Rob Price
Gutbrain Records
rob + gutbrain.com = email


2019 November 29 • Friday

A John Grisham book? I was surprised too. But my mother thought I would like it and she gave it to me and I had never actually read a John Grisham book so what the hell, I read it and I think I'm basically the same person as I was before I read it.

It's called The Racketeer and the first line is "I am a lawyer, and I am in prison".

It's described as a legal thriller, perhaps because a John Grisham book is understood to be a legal thriller by definition, but I'd call it a caper novel.

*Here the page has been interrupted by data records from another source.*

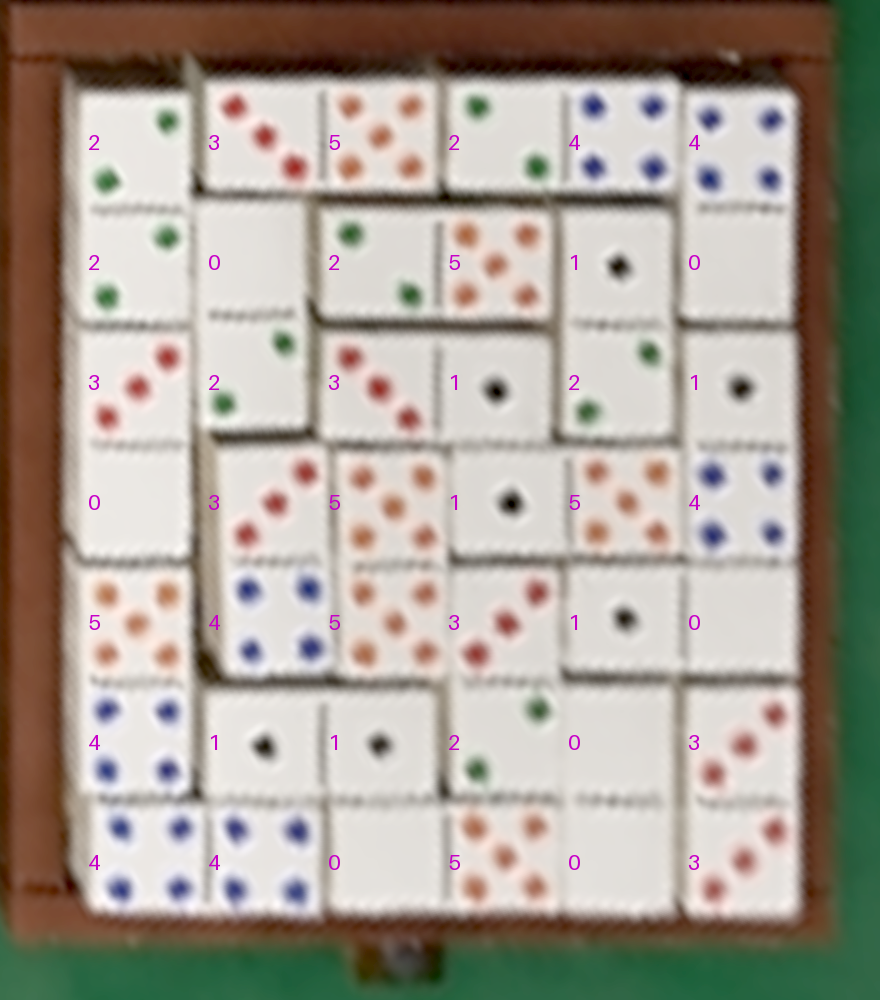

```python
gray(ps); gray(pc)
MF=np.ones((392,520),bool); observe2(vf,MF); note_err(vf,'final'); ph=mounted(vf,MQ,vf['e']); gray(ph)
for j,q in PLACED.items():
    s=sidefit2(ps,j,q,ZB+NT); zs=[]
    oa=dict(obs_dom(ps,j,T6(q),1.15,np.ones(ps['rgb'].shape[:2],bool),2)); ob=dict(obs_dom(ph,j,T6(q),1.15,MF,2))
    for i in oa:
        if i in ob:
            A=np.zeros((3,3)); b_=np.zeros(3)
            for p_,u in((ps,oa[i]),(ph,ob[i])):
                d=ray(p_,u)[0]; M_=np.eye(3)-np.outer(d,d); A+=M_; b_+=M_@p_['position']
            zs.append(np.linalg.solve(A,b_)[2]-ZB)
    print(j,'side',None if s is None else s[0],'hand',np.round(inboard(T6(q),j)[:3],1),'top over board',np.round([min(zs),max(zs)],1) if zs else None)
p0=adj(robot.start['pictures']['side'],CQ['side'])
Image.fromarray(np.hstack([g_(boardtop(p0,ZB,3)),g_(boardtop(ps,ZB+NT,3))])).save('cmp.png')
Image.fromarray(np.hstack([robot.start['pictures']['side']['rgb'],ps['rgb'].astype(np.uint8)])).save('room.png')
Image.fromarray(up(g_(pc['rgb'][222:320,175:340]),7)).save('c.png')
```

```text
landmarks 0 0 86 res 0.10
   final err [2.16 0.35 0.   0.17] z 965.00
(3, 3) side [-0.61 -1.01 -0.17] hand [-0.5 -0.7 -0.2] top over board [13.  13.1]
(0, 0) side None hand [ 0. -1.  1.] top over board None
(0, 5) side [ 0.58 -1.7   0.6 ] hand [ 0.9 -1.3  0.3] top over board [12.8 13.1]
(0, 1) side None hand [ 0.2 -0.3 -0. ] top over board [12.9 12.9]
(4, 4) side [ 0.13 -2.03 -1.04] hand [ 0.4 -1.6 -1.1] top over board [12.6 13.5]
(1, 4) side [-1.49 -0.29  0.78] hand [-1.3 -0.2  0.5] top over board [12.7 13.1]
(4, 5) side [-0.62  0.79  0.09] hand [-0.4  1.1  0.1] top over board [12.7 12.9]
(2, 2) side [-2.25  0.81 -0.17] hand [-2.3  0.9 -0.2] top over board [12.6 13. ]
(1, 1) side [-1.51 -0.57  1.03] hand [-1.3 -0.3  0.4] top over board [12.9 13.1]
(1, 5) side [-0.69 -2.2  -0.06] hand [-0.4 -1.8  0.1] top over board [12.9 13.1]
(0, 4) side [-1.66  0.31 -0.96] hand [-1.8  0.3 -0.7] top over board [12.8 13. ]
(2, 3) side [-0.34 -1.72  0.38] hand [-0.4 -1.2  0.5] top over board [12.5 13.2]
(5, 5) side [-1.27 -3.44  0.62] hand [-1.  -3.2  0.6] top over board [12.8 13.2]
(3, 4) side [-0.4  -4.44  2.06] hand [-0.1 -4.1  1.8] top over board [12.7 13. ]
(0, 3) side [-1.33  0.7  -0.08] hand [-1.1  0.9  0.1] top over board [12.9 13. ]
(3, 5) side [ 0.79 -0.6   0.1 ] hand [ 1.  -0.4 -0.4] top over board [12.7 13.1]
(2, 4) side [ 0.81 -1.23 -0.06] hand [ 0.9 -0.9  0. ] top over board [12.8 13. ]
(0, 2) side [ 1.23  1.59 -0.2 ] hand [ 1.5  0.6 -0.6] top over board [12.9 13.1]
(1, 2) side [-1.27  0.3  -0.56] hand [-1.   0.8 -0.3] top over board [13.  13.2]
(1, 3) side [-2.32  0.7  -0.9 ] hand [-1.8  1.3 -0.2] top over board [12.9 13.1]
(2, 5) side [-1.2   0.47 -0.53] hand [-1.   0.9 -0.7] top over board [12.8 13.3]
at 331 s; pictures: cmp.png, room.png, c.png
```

It takes a while, a very entertaining and well paced while, to get to where you know what's supposed to be happening in the book and then there's kind of a huge twist at the end so, you know, I've probably said too much already.

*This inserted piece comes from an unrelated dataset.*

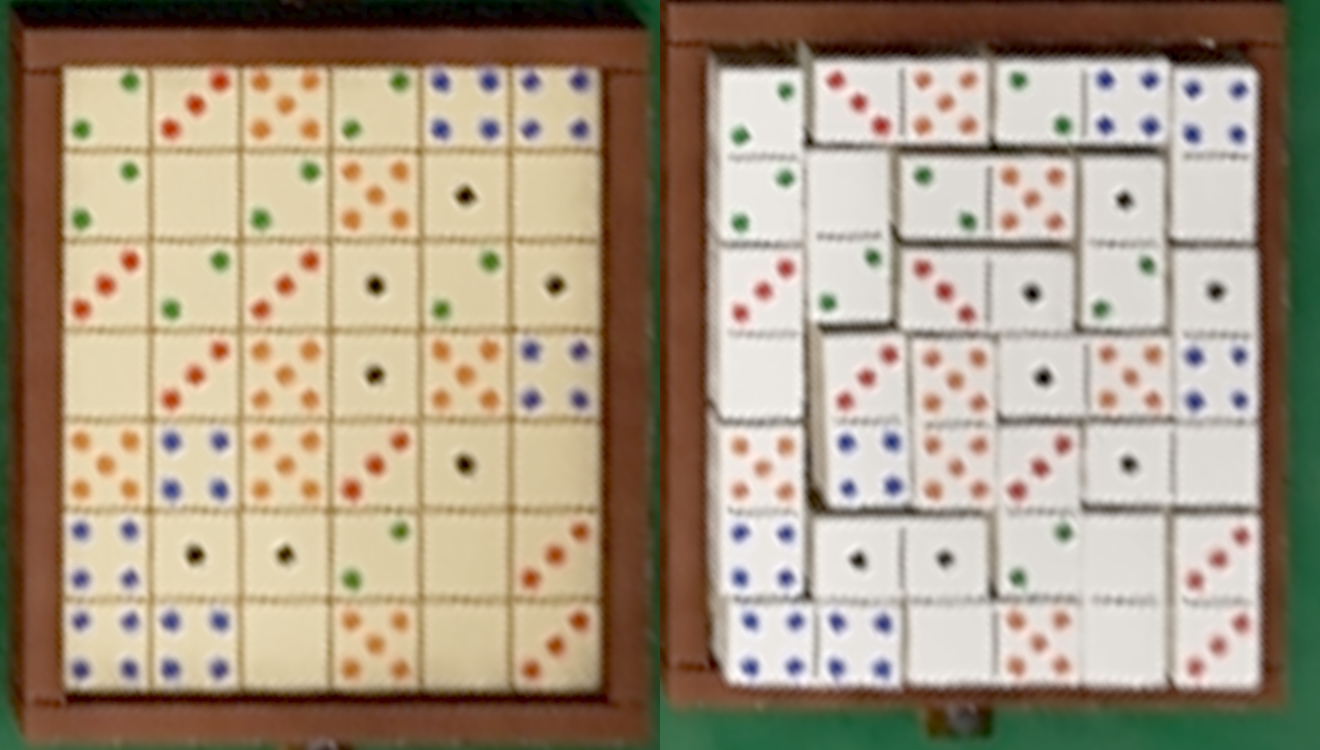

The main character is a lawyer who was basically used as a small cog in a big machine of fraud and while he never acted in bad faith or even, I think, did anything illegal—certainly not knowingly, if at all—he nonetheless gets swept up in the investigation and conviction process and thrown to the wolves.

He loses his whole life, most heartbreakingly his son. His wife divorces him and remarries, and their child has a new relationship with his stepfather. What's the dad supposed to do in jail?

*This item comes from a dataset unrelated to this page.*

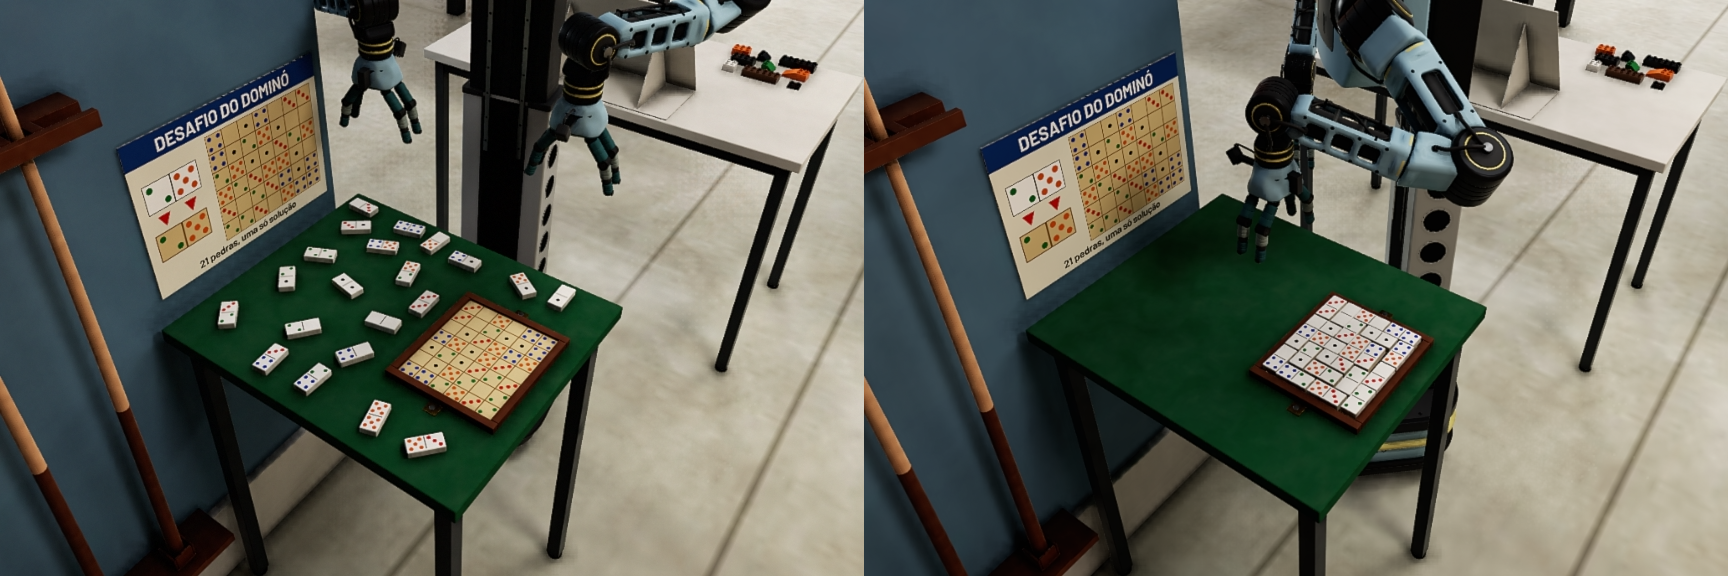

He doesn't see any way to work back to where he came from or get back what he lost so he starts thinking in a new direction.

Part of that direction involves revenge.

It's pretty clear why Grisham can sell a zillion books. He knows what he's doing and based on this book is a bracura technician and entertainer. It's a real pageturner and interesting and intelligent as well as delivering the required amount of character without getting us too bogged down in anybody's inner life.

The pacing is near perfect until about three-quarters of the way through, when it does start to tire a bit. But just a bit. And you'll most likely be really curious to find out just how the hell it's going to end...


2019 November 27 • Wednesday

If you missed the first issue of Reuben Radding's photo-zine Off Topic, you can still be fashionably late to the party by ordering the second issue here!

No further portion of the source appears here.